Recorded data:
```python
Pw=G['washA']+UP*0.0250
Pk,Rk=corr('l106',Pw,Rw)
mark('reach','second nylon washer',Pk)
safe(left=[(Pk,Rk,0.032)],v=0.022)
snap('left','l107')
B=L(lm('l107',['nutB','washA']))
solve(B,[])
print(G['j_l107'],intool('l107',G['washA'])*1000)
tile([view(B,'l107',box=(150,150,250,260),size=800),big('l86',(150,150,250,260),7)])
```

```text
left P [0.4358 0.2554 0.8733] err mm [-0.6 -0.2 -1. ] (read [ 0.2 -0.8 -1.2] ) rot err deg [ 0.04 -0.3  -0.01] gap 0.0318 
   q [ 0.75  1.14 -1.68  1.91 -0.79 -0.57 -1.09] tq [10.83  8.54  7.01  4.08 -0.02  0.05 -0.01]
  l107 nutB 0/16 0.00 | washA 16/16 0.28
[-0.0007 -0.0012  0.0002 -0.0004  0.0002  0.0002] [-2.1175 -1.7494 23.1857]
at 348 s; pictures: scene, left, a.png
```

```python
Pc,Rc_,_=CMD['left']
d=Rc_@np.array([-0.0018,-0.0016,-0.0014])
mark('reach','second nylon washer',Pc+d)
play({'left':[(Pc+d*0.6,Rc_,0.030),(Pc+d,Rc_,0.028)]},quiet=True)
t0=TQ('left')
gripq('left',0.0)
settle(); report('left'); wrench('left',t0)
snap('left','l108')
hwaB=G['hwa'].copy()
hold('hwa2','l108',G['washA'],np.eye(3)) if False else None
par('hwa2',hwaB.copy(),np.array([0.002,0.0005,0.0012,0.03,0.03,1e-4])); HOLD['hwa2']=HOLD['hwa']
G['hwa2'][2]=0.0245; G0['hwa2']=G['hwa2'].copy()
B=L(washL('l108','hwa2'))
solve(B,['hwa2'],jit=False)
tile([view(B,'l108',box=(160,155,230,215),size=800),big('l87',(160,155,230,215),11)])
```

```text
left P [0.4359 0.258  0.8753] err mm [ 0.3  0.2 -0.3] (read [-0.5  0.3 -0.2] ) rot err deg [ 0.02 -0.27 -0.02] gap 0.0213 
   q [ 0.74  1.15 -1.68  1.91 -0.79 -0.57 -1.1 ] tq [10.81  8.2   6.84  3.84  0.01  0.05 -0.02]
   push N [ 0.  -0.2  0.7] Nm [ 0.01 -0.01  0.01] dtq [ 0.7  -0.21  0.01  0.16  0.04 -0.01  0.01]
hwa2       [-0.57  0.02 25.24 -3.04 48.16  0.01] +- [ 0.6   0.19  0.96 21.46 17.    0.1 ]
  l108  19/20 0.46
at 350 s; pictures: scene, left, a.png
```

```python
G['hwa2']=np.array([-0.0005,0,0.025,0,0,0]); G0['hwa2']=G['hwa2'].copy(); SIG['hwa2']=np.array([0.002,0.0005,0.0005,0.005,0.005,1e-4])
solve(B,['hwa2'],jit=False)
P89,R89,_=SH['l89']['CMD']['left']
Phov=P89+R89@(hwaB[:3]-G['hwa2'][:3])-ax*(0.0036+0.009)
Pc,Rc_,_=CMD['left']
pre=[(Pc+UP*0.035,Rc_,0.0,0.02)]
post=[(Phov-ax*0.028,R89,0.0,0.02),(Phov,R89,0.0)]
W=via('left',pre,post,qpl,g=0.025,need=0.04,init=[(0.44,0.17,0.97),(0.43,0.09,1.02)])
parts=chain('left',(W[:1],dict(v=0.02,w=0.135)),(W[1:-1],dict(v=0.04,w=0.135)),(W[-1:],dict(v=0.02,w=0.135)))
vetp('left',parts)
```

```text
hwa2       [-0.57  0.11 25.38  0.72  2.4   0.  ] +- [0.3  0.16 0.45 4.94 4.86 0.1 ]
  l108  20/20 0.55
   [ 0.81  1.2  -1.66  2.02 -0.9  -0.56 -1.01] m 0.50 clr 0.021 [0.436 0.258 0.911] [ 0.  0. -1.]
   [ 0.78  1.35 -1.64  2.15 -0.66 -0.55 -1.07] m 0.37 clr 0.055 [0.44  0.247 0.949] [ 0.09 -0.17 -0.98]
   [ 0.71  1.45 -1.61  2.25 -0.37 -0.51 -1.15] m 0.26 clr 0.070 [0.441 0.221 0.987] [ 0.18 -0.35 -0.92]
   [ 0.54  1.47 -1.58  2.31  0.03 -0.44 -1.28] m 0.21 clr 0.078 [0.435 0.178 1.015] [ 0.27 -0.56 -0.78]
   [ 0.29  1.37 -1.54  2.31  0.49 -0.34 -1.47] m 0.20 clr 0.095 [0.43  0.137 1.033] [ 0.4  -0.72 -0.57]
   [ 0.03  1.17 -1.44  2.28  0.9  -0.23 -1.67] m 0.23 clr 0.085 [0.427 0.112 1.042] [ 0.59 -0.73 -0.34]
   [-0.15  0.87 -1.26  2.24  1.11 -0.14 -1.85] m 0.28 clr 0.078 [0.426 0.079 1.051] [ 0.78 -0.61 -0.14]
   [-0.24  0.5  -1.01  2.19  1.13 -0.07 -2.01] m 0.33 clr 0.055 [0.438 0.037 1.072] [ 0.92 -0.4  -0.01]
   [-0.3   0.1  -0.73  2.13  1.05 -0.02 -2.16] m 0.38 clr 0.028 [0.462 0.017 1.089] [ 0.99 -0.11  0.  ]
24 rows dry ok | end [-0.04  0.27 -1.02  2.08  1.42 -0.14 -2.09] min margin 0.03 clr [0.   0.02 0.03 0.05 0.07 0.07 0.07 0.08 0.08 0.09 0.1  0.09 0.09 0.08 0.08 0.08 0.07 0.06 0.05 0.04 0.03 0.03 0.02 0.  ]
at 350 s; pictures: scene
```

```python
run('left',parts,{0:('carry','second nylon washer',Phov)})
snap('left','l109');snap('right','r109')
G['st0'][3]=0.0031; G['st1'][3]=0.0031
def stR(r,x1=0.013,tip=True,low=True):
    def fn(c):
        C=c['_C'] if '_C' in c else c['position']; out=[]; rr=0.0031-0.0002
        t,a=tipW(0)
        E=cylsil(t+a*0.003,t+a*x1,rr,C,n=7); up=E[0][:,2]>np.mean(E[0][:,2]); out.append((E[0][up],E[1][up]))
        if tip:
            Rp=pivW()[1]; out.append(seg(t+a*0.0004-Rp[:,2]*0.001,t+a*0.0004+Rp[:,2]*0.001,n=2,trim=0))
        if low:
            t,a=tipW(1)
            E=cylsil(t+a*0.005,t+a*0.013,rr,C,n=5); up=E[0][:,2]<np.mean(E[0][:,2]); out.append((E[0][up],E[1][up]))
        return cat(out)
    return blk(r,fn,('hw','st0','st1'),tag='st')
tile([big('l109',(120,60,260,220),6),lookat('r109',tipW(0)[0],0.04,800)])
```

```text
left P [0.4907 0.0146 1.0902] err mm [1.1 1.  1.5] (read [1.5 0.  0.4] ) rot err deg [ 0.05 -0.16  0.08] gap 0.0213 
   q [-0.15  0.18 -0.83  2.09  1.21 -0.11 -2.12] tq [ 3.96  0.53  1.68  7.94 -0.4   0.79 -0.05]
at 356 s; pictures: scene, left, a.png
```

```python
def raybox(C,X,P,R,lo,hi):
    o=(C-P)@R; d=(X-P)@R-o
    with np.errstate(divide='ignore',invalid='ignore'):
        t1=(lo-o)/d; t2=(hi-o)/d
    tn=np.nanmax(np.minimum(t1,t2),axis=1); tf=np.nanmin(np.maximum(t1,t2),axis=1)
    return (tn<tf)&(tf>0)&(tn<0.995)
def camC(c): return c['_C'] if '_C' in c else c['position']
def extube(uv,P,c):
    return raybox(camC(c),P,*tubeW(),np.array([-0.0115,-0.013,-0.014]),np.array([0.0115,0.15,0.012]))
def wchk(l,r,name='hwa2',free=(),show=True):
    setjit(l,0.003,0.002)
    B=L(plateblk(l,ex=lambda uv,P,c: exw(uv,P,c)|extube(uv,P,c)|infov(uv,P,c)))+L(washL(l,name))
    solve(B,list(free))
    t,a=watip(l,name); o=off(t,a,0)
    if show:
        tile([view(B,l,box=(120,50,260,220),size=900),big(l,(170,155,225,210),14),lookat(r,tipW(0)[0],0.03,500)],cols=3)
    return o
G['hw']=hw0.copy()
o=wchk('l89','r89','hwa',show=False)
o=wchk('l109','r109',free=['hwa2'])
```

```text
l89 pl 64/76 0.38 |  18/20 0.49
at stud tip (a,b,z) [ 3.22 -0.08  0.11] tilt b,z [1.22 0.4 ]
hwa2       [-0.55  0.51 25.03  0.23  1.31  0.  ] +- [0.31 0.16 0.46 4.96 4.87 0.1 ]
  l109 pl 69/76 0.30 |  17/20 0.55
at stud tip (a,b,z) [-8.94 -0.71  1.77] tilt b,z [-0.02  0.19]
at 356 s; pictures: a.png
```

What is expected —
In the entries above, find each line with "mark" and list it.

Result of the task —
mark('reach','second nylon washer',Pk)
mark('reach','second nylon washer',Pc+d)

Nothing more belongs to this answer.